Any enterprise, project or event always goes back to a single Source; the person who gave life to an idea and was the first to risk something in order to realize their vision. – Nadjeschda Taranczewski
Because people are individuals, single thinking entities, there is no way I can complete describe my vision to you. Parts, yes, but not the whole gestalt of the thing. We can draw mock ups, and work through the requirements documents, but that loses the way it should make you feel when you use this creation. It brings in the committee, and the essence gets lost.
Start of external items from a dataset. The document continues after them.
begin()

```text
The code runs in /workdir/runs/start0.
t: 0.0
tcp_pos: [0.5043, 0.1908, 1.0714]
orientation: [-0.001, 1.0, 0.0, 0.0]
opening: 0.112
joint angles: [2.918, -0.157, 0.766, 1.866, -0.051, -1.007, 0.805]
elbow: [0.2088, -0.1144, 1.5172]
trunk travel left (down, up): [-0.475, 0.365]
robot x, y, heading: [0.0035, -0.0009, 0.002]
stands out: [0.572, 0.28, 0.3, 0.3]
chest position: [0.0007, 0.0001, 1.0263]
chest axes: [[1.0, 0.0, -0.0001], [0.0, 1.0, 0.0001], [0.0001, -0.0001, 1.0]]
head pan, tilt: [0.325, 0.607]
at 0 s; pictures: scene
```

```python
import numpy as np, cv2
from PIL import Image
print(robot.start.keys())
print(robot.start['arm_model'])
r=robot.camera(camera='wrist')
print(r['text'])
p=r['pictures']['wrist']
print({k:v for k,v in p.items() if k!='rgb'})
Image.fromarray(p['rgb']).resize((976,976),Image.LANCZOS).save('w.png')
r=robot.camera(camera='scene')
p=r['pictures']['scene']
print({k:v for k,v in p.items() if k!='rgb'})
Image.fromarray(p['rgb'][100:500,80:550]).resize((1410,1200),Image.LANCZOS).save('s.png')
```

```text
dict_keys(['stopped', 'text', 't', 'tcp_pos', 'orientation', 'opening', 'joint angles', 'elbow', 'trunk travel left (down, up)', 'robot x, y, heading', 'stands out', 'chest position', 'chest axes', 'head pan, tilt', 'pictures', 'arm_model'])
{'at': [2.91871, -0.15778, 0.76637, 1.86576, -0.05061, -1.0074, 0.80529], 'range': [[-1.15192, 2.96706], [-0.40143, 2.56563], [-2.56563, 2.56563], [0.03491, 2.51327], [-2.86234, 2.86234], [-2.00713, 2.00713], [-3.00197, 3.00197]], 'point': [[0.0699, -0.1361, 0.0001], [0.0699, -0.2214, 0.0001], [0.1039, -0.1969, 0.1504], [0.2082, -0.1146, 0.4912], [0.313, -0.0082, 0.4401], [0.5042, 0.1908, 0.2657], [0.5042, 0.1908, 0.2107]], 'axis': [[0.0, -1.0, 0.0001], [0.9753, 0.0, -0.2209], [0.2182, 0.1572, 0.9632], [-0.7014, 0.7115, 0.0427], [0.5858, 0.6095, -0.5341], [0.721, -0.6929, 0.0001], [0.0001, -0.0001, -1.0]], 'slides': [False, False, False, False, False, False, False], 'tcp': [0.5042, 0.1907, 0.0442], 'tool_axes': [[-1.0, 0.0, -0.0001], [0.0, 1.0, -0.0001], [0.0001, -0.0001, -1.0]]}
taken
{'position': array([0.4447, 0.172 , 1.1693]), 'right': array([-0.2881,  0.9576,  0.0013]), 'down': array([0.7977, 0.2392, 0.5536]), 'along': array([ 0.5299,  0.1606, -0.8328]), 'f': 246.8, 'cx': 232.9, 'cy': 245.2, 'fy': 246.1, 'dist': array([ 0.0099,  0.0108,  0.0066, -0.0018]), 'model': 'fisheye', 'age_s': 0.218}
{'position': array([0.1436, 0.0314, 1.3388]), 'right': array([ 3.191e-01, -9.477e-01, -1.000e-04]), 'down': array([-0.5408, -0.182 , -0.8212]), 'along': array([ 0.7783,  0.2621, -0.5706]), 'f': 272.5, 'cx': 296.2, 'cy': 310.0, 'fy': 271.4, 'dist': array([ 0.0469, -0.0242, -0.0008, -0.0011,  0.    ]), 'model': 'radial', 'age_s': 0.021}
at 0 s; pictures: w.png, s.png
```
One point made in the links above is more important than any other. As the creator, the father or mother of invention, you have a responsibility to the idea. Throwing the idea out into the void (Internet) does not free you of the responsibility. If it is to be realized and become something in the world, you have to build it
The Fountainhead
On the drive to the office, I’m playing the Audible version of The Fountainhead on the headphones for over two weeks now. Say what you will about the ideas, but she wrote looonnnnngggg books. Ayn gives a speech to Howard Roark in the last quarter of the book. Here is the sentence that hit me:
What would happen to the world without those who do, think, work, produce? Those are the egoists. You don’t think through another’s brain and you don’t work through another’s hands.
One, this is the idea for Atlas Shrugged, and two if you are the source of the idea, it is yours to see through. There is no way to do it though another.
So I am an egoist, like Howard Roark. Doing things myself, or not doing. I take responsibility either way.
And Software?
Reading and realizing these things gave me a new lens on something that happened years ago. A friend and I were working on a side project. It sits someplace on an old hard drive of broken dreams. I blogged about defining the requirements for the project. After we had met for lunch and talked through the product idea, the processor, the firmware architecture, and even pricing and the next set of products, we should have been on the same page, right?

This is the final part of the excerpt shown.